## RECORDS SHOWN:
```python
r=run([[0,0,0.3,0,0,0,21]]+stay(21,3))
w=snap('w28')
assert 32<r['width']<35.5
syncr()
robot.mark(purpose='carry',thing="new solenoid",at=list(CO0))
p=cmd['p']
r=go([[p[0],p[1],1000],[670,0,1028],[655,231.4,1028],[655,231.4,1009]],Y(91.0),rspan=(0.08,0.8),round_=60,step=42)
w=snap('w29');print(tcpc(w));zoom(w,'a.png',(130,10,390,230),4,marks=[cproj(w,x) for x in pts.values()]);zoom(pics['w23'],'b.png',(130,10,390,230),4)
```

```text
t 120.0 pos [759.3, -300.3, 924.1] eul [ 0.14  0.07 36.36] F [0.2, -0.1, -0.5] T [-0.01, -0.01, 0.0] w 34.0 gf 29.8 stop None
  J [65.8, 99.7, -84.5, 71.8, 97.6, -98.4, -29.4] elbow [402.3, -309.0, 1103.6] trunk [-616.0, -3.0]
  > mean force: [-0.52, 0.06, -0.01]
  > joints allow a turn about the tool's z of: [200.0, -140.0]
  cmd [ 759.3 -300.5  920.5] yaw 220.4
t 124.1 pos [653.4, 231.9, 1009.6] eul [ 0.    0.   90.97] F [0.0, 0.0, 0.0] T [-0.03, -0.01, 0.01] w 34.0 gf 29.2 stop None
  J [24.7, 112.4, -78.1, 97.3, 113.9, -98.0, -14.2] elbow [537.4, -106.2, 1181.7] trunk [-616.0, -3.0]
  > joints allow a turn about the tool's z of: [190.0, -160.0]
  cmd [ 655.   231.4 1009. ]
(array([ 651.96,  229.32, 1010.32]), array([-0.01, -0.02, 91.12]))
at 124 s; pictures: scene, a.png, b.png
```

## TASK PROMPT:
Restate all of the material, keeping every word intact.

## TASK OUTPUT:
```python
r=run([[0,0,0.3,0,0,0,21]]+stay(21,3))
w=snap('w28')
assert 32<r['width']<35.5
syncr()
robot.mark(purpose='carry',thing="new solenoid",at=list(CO0))
p=cmd['p']
r=go([[p[0],p[1],1000],[670,0,1028],[655,231.4,1028],[655,231.4,1009]],Y(91.0),rspan=(0.08,0.8),round_=60,step=42)
w=snap('w29');print(tcpc(w));zoom(w,'a.png',(130,10,390,230),4,marks=[cproj(w,x) for x in pts.values()]);zoom(pics['w23'],'b.png',(130,10,390,230),4)
```

```text
t 120.0 pos [759.3, -300.3, 924.1] eul [ 0.14  0.07 36.36] F [0.2, -0.1, -0.5] T [-0.01, -0.01, 0.0] w 34.0 gf 29.8 stop None
  J [65.8, 99.7, -84.5, 71.8, 97.6, -98.4, -29.4] elbow [402.3, -309.0, 1103.6] trunk [-616.0, -3.0]
  > mean force: [-0.52, 0.06, -0.01]
  > joints allow a turn about the tool's z of: [200.0, -140.0]
  cmd [ 759.3 -300.5  920.5] yaw 220.4
t 124.1 pos [653.4, 231.9, 1009.6] eul [ 0.    0.   90.97] F [0.0, 0.0, 0.0] T [-0.03, -0.01, 0.01] w 34.0 gf 29.2 stop None
  J [24.7, 112.4, -78.1, 97.3, 113.9, -98.0, -14.2] elbow [537.4, -106.2, 1181.7] trunk [-616.0, -3.0]
  > joints allow a turn about the tool's z of: [190.0, -160.0]
  cmd [ 655.   231.4 1009. ]
(array([ 651.96,  229.32, 1010.32]), array([-0.01, -0.02, 91.12]))
at 124 s; pictures: scene, a.png, b.png
```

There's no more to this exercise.